Death Threat

The twentieth summer of my life came with the threat of being the last. 

I sat in the bare-walled room where my doctor saw “serious” patients and thought about how all the plans I'd made for the rest of my summer were melting away. 

I thought about my roommate sitting in a dorm with my side of it empty, waiting for me to come and put my colourful posters up, even though I'd never. 

I thought about my best friend giving his first lecture as a TA and how I'd be missing out on it. 

I thought about that one course I was looking forward to the most about trauma and drugs and other things people dislike talking about.

I thought about how much I've been looking forward to kissing you in the fall. About how I might never get to hold your face again.
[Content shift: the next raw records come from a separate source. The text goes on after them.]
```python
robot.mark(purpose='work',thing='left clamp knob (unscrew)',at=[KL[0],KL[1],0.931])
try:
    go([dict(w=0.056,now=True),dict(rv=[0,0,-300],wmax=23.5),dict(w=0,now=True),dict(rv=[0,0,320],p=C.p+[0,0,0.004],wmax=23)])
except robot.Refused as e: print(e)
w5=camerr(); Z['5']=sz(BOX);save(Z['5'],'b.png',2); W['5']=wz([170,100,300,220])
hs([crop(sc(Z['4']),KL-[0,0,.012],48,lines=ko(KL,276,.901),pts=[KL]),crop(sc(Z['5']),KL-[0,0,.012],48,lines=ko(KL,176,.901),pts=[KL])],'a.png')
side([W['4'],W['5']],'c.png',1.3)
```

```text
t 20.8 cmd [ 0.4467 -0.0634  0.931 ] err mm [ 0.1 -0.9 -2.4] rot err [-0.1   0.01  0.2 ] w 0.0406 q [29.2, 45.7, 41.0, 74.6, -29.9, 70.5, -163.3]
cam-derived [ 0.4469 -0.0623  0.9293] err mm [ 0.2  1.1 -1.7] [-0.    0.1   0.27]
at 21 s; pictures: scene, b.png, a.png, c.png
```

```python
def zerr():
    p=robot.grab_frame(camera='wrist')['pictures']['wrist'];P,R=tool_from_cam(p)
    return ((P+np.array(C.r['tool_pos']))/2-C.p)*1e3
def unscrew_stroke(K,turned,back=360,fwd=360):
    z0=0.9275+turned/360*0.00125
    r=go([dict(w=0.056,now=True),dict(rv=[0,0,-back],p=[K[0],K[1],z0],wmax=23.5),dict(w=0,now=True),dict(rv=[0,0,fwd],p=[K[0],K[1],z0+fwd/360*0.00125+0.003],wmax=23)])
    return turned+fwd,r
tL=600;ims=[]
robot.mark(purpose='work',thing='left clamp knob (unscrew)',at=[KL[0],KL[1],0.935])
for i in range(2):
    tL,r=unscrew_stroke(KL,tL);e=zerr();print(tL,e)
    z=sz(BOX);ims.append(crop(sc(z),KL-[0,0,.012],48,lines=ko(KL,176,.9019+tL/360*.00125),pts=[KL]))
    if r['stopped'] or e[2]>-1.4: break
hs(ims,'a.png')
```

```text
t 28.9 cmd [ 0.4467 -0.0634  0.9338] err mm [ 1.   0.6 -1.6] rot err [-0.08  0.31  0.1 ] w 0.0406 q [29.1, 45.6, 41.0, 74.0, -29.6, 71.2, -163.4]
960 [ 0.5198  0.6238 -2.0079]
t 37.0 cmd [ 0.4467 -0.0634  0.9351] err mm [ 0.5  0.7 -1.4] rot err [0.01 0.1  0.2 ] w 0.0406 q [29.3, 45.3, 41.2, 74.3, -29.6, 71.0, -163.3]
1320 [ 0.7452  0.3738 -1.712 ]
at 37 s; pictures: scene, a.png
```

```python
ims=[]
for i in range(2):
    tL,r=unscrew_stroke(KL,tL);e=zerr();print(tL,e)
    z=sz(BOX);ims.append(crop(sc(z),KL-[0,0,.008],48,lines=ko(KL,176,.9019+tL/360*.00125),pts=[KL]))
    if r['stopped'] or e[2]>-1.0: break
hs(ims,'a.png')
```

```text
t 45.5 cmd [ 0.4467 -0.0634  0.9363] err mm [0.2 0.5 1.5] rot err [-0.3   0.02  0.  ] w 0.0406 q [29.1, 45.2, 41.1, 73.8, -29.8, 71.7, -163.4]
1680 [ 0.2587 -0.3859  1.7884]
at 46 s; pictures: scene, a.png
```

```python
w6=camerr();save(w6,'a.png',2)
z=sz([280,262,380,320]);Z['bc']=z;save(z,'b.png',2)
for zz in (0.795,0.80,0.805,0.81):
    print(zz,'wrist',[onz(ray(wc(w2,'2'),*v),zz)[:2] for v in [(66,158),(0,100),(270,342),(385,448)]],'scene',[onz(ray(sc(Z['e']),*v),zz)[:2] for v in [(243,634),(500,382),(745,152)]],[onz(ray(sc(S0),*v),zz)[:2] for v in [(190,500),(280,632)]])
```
And how I didn't realise the last I was looking into your eyes that it was going to be the last time. 

Soon enough, I'll be a name and nothing more in the student history section of our college’s website. 

And someone else will move into my side of the dorm. My roommate will learn to get used to her alarm instead. 

My best friend will find other people to meet at midnight every day and my other friends will stop missing my presence in their Thursday night parties. 

Soon enough, you will forget the sound of my voice and get used to holding someone else's body. 

I will mourn the other half of my life that ended before I realised it was the end and die in some bare-walled hospital cabin while my family surrounds me with their unending tears.

I will die knowing I didn't know all the last times were the last time.